В центре внимания – изучение Пискаревского летописца как источника по истории России. Это поможет установить, в чем состоит его особенность как летописца XVII в.: является ли он классическим летописным сводом, а если не является, то можно ли рассматривать эти отличия как признаки вырождения позднего летописания.

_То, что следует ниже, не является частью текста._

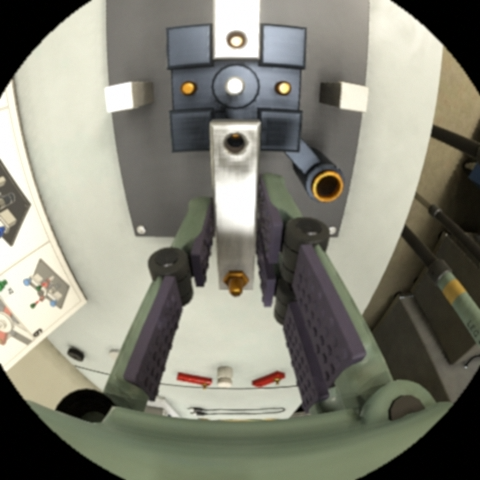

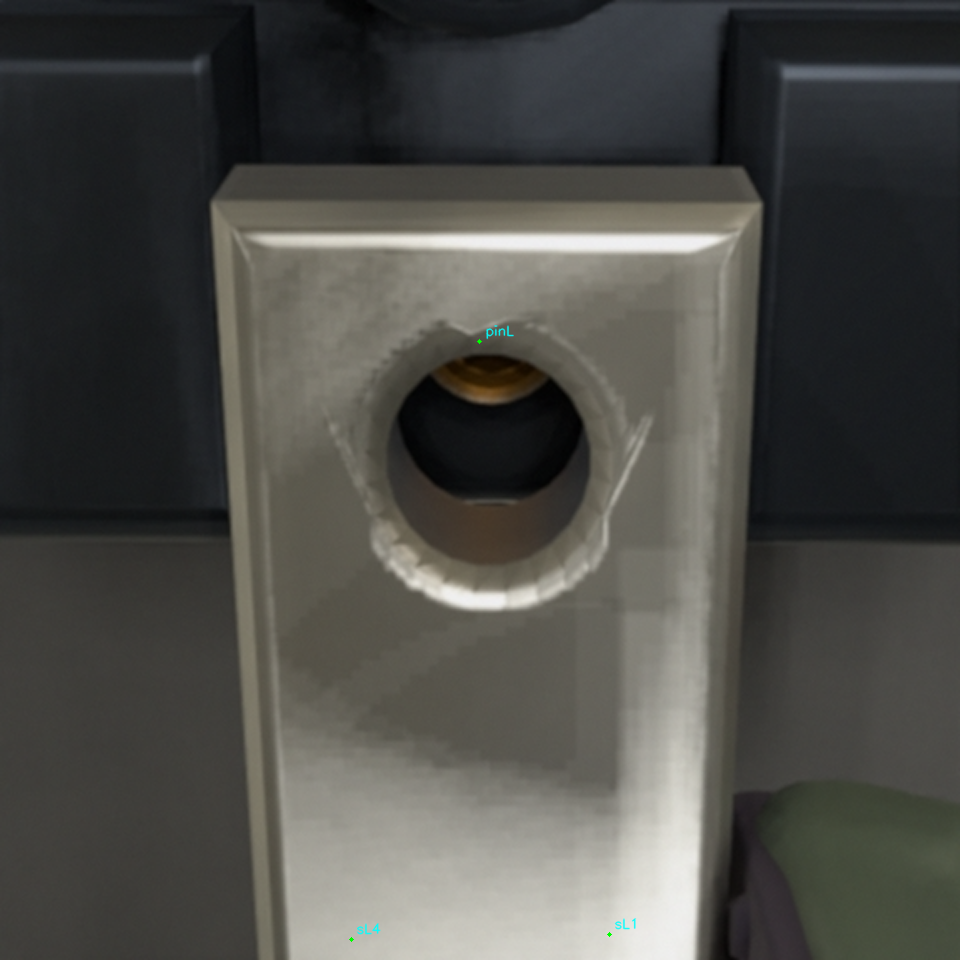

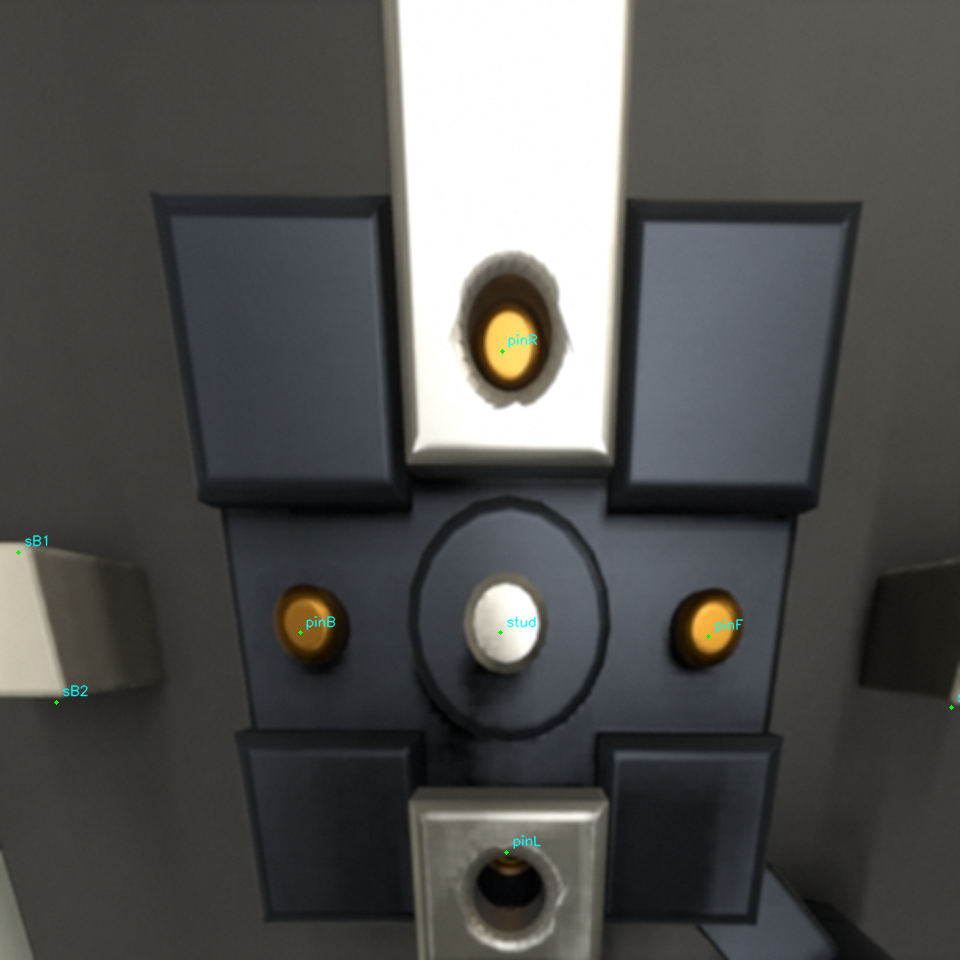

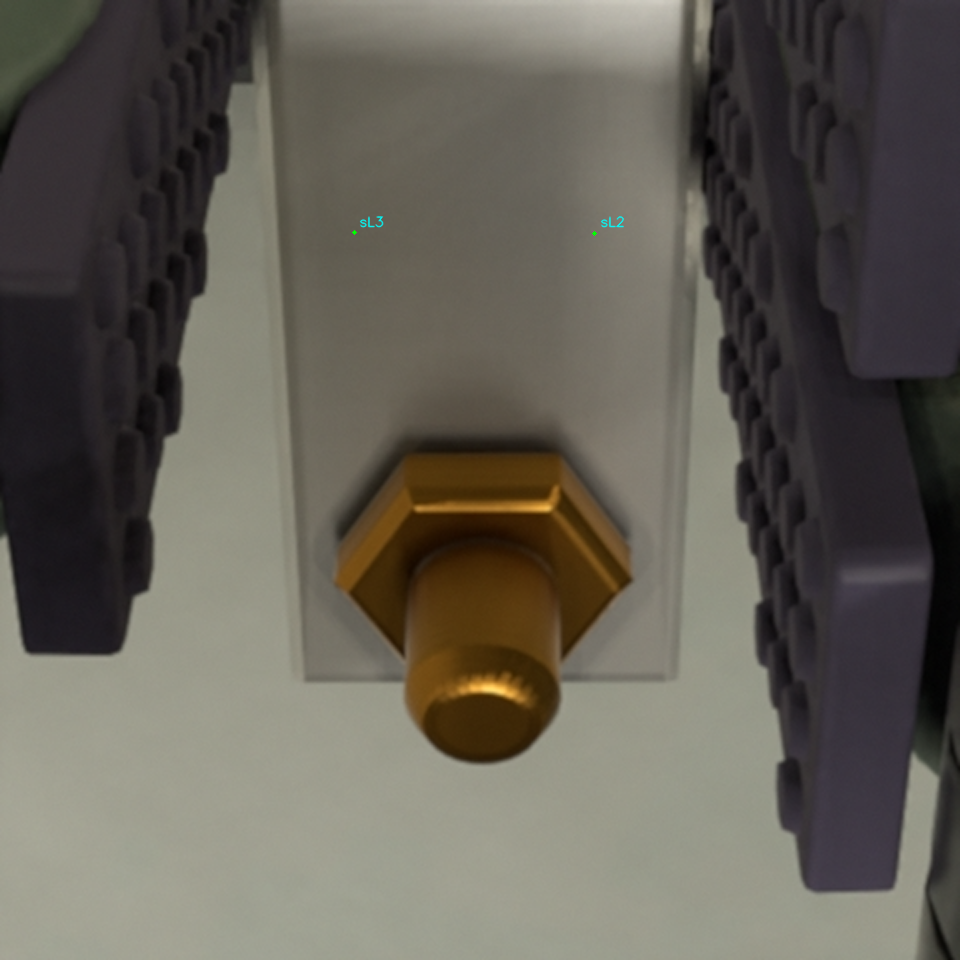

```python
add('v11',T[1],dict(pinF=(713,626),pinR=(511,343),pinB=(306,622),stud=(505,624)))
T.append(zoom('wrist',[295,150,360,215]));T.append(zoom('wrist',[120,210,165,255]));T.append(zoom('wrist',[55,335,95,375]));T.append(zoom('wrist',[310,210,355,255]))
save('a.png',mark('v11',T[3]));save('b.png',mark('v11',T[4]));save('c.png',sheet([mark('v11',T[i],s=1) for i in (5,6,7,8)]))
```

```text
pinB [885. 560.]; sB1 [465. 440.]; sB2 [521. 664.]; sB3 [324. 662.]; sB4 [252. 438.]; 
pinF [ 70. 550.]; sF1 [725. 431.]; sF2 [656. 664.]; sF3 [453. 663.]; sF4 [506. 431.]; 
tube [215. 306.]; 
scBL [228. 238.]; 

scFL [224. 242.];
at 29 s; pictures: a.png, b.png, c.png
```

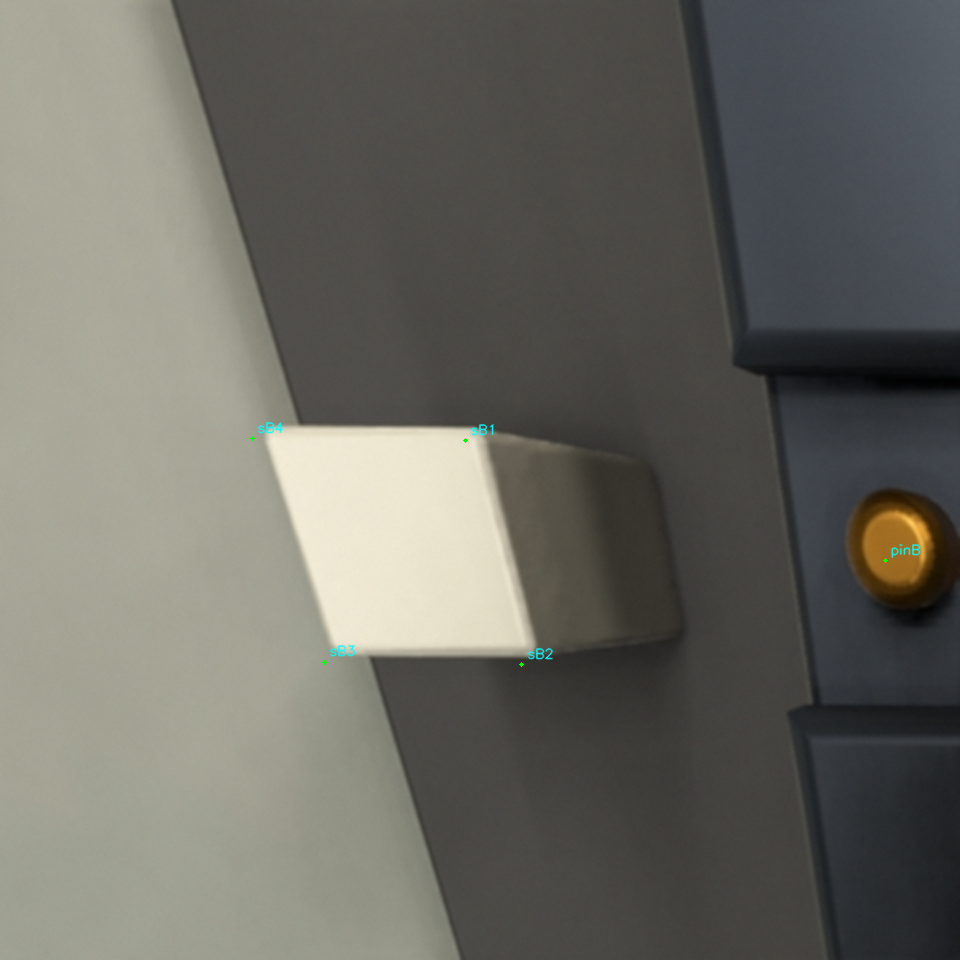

В этой связи в книге рассматриваются следующие проблемы:
1) анализ предшествующей историографии Пискаревского летописца, чтобы установить, в частности, какие стороны памятника и в какой степени изучены, а какие остались неисследованными;
2) выявление источников, легших в основу Пискаревского летописца;
3) установление автора Пискаревского летописца; при этом внимание уделяется прежде всего социальной принадлежности автора, а также обстоятельствам создания источника, значению памятника в контексте породившей его эпохи; в свою очередь это поможет очертить круг источников, которыми пользовались создатели летописи, понять цель их труда, определить осведомленность в тех или иных вопросах, выявить интересы составителя (или составителей). Только после изучения этих проблем можно перейти к характеристике источника в целом, к интерпретации его содержания, к установлению того, что дает его оригинальная информация для реконструкции исторической реальности.